Determined to lose weight, my friend Julie and I started an exercise program, which included a brisk thirty-minute walk every morning. Julie cut her food intake to 1,500 calories a day and diligently recorded every bite she put into her mouth in a food diary. But more than a month after she started the strict regimen, the scale had hardly budged.

“What’s wrong with me?” she lamented one morning after our walk. “I’m burning up more calories than I’m taking in. Why aren’t the pounds melting away like they’re supposed to?” Julie opened the refrigerator and took out a carton of orange juice. “Want some?”

I shook my head. “No, thanks. I’ll just have water.”

Julie poured herself a tall glass of icy-cold juice, gulped it down and refilled the glass.

“Mind if I take a look at your food diary?” I asked. “Maybe I can spot what’s wrong.”

Julie opened the drawer of her kitchen desk and took out a spiral notebook. I began reading the pages. “Do you have orange juice every day after our walk?” I asked. Julie nodded. “How come you didn’t write it down?”

“I guess I never thought about writing down what I drink. I only write down what I eat.”

I peered at the nutrition label printed on the side of the juice carton. “Look at this, girlfriend,” I said. “Eight ounces of orange juice has 120 calories. Calories you didn’t write down in that diary.”

“But orange juice is so good for you,” Julie said. “I usually have two glasses after I exercise. Three if I’m extra thirsty.”

“That means you’re taking in more calories than you burned up during the walk,” I said. “And that’s before you eat a bite of breakfast.”

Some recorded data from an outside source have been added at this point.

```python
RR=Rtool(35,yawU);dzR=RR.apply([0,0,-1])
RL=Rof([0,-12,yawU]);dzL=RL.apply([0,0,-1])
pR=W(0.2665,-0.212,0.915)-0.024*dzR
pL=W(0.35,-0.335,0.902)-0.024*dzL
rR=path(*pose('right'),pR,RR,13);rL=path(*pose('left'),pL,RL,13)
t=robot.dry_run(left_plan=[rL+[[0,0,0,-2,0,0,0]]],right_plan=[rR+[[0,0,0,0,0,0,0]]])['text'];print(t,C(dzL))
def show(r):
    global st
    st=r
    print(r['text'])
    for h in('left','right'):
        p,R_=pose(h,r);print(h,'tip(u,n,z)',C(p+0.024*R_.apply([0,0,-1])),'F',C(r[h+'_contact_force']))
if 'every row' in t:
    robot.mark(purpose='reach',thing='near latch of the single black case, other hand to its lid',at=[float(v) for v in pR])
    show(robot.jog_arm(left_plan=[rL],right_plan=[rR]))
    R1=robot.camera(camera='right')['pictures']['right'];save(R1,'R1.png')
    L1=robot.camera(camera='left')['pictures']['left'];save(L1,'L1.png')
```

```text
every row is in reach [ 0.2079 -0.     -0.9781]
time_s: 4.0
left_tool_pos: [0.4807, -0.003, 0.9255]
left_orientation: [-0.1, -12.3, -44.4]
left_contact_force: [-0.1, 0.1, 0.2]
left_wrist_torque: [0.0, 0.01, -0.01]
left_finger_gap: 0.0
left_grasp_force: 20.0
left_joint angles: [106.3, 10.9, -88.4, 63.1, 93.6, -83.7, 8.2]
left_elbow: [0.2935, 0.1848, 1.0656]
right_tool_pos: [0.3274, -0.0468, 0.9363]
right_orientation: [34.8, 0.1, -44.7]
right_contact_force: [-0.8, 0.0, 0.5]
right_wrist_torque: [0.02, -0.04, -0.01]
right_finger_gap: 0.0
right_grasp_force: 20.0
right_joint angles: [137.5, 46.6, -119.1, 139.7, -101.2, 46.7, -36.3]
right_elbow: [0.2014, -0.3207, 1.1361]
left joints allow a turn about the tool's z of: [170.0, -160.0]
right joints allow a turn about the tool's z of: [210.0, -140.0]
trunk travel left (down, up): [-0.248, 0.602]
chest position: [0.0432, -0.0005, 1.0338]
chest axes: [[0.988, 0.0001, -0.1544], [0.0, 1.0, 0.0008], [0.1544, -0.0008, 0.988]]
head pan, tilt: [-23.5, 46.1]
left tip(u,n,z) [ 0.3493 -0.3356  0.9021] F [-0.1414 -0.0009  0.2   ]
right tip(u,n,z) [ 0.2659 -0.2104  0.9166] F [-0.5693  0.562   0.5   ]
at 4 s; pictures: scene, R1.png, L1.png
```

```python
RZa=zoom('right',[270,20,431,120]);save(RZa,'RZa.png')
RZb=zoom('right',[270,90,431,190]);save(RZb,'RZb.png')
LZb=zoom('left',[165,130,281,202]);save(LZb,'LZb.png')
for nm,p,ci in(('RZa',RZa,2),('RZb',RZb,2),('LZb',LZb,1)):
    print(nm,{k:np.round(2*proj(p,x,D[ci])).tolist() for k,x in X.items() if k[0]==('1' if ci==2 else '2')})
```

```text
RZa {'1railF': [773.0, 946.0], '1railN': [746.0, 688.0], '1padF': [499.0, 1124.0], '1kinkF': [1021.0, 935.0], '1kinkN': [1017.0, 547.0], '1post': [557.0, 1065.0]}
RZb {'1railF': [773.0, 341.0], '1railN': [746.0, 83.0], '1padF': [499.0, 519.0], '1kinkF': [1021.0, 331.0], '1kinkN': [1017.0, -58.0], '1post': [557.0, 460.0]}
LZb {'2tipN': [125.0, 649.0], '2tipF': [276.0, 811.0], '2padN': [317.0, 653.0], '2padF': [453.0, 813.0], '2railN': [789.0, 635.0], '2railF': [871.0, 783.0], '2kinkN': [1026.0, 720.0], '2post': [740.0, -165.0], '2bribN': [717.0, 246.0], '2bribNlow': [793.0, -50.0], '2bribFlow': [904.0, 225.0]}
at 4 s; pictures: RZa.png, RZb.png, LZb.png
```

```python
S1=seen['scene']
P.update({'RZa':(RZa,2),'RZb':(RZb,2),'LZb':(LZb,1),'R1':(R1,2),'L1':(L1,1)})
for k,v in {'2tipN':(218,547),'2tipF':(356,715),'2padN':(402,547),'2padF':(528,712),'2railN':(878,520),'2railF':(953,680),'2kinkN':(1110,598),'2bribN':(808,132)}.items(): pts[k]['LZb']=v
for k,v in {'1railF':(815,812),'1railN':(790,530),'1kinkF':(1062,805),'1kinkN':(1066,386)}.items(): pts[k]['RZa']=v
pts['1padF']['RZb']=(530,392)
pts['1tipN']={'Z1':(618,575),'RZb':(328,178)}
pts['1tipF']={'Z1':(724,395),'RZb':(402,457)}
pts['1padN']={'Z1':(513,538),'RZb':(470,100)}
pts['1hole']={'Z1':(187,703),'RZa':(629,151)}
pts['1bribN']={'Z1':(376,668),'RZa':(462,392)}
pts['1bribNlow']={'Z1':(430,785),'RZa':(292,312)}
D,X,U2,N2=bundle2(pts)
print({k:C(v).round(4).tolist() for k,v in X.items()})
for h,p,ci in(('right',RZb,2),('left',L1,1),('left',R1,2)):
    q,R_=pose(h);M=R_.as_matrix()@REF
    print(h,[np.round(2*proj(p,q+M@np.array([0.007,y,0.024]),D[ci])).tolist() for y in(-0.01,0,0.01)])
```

“But think of all the vitamin C.”

I picked up a calorie chart that was lying on the kitchen counter and flipped to the fruit and vegetable section. “An average-size orange has only sixty calories,” I read, “and fiber that the juice doesn’t have. You’d be way ahead to drink water for your thirst and eat an orange for your vitamin C.”

“I can’t believe that never dawned on me,” Julie said, a stunned look on her face.

“Let’s do this,” I told her. “You try to remember everything you had to drink yesterday, and I’ll look up the calories.”

“Two cups of coffee.”

“Black?”

“No. Both cups had a big splash of flavored creamer.”

“Would you say two tablespoons?”

Julie nodded.

“That’s seventy calories per cup.Write down 140 in your diary. What else?”

Julie began reconstructing what she’d had to drink the day before. There had been cereal with whole milk for breakfast, a can of cola for a midmorning pick-me-up, another when her energy began to sag late in the afternoon and bottled water with lunch.

“What about dinner?”

“Two slices of thin-crust veggie pizza.”

“That’s in here,” I told her, studying the diary. “What did you wash it down with?”

“A wine cooler. Strawberry.”

“Did you have anything to drink after dinner?”